Now let's think about an investment banking interview. They are screening very young adults for a role where they'll have exposure to some highly sensitive corporate information, potentially sit in rooms with very senior client executives, and have to interface with senior internal staff regularly.
Does someone who flips into Batman voice unexpectedly in a setting where they're supposed to be putting their best foot forward seem to match that requirement?
Let's go with an easy analogy. Does it make sense to be weird as hell on a first date? The answer is obviously no. You want to be as attractive as possible. You don't let your crazy fly on day one. Everyone is weird in certain ways, they just save it for once someone knows them well enough.
This does not mean you can't show personality in an interview.
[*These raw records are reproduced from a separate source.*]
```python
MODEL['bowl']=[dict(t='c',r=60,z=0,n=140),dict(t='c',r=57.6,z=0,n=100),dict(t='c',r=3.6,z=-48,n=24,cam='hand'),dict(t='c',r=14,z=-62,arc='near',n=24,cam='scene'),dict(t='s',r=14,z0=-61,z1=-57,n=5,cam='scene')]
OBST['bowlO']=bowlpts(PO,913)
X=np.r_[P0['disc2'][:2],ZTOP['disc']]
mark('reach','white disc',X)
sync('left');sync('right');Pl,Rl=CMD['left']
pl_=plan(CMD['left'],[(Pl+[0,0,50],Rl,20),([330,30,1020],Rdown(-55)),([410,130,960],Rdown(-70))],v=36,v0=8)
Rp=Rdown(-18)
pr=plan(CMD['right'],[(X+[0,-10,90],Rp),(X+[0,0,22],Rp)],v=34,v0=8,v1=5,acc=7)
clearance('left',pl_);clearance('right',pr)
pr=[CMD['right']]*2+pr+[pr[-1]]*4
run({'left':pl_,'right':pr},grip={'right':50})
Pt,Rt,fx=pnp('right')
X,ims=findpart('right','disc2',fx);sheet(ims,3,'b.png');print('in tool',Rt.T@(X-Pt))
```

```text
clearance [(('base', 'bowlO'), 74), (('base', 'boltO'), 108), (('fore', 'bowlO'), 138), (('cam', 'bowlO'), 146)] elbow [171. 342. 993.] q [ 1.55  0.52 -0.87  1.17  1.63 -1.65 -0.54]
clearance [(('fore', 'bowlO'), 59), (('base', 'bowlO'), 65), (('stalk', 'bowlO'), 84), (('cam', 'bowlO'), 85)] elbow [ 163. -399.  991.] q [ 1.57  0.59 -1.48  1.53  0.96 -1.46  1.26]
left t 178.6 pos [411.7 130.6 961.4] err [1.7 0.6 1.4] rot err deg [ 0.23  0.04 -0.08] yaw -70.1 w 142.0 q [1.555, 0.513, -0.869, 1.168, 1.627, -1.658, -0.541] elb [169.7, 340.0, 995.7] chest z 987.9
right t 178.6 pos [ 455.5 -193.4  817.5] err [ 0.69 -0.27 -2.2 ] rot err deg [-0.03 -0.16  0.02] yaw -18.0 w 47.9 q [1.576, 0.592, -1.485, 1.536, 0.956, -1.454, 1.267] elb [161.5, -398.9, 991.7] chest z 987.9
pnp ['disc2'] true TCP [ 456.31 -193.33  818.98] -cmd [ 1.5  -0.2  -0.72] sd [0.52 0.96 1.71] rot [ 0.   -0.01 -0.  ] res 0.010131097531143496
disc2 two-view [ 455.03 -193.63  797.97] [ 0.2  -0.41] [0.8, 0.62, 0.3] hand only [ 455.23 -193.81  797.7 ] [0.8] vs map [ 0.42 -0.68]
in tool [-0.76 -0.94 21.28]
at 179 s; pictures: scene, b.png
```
Whyphy's example is great. It's lighthearted and safe. It shows self-awareness.
One general pointer is to rely on stories that both answer someone's question while highlighting something unique about yourself.
If someone asks you about a time when you handled unexpected adversity, you can share a story that highlights one of your biggest hobbies or interests. e.g. The first time you took a road trip after you got a driver's license, you got a flat tire in the middle of nowhere and had to change it yourself; this gave you a lot more confidence about cars, and you ended up becoming a gearhead and learning a lot about automotive repair which has sparked your hobby of visiting classic car shows.
You can also convey a lot of personality in how you answer something. What's better: someone who tells the flat tire story in a complete monotone while looking a little nervous, or someone who is clearly excited to be talking about something they care about, using expansive vocabulary, and making fun of themselves ("I was so sweaty I couldn't even hold onto the tire jack" ... "was so happy to get the old tire off that I forgot about it, only to look up and see the thing rolling fifty feet away")?
In short, play it safe. Don't make someone doubt your maturity.
“I’m Batman”
That is Michael Scott level of lacking self awareness. It’s so remarkably unfunny, that it almost could be funny, if it wasn’t just fucking sad. I would say you should do whatever the opposite of what your instincts tell you to do, because if all of your instincts are wrong, the opposite must be right (George Constanza Style).